Welcher Beruf eigentlich welchen „Intelligenzstil“ erfordert, scheint mir zu wenig bis gar nicht berücksichtigt zu werden. Ein Fahnder muss anders intelligent sein, als ein Behördenleiter, ein Versicherungsmanager anders als ein Bankmanager. In die Lücke, die die Wissenschaft da lässt, füllt der Volksmund dann solche Worte wie „Riecher“ „Instinkt“ oder „Geschick“.

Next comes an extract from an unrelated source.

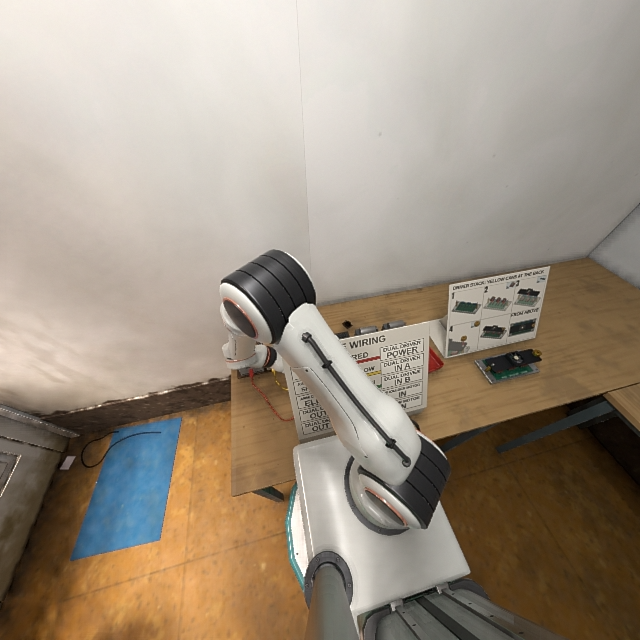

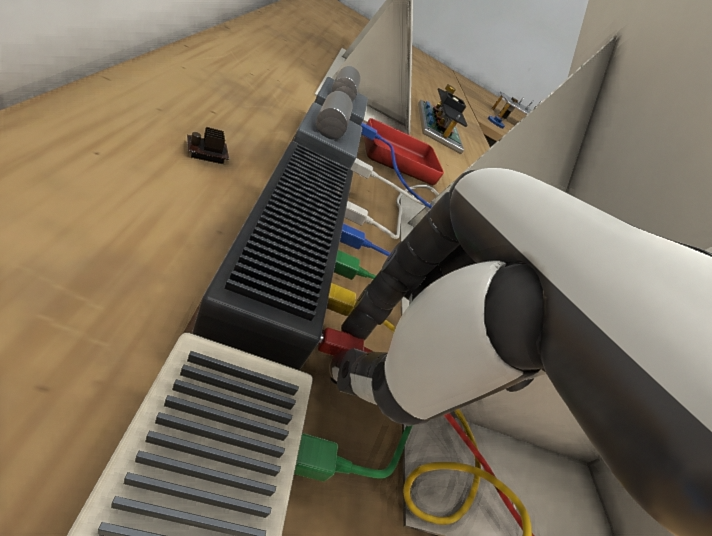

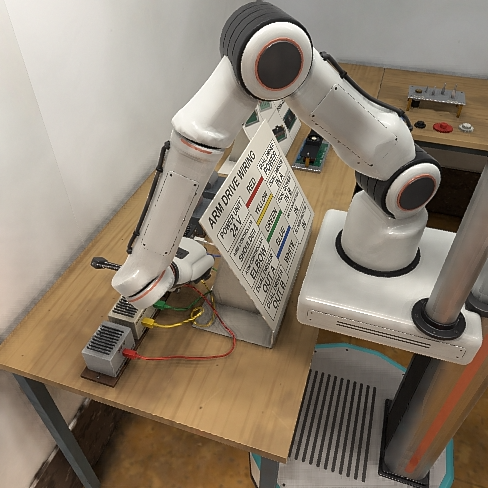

„Wendig“ zum Beispiel soll man als Spion denken können, schreiben die Blätter für Berufskunde. Gibt es „wendige Intelligenz“? Windige gibt’s, da wüsste ich Beispiele 
Die von Dir genannte „abduktive Intelligenz“ scheint mir eine
solche spezifische Fertigkeit zu sein, wenn mit ihr nicht nur
generelles Hypothesenaufstellen, sondern Hypothesengenerierung
in einem bestimmten Kontext (z.B. Profiling) gemeint ist. Für
die Untersuchung solcher spezifischen Fertigkeiten scheinen
Intelligenztests aber nicht die geeigneten Instrumente zu
sein, zumindest sollte man sie nicht als einzige Instrumente
benutzen.
Das mich immer wieder rätselhafte Phänomen ist, wie tief oder breit man eigentlich was wissen muss, um, ich nenne es mal zu „überlegenen oder weiterführenderen Hypothesen“ zu finden. Ich habe bei mir gemerkt, dass Tiefe zum „Kanalblick“ führen kann und völlige Ahnungslosigkeit natürlich auch nicht geht. Ich brauche „Vorstellungsvermögen“ zu einem Thema, so dass ich mir Begriffe von den Konzepten machen kann, die am Werk sind, bzw. dafür, dass ich welche am Werk sehe.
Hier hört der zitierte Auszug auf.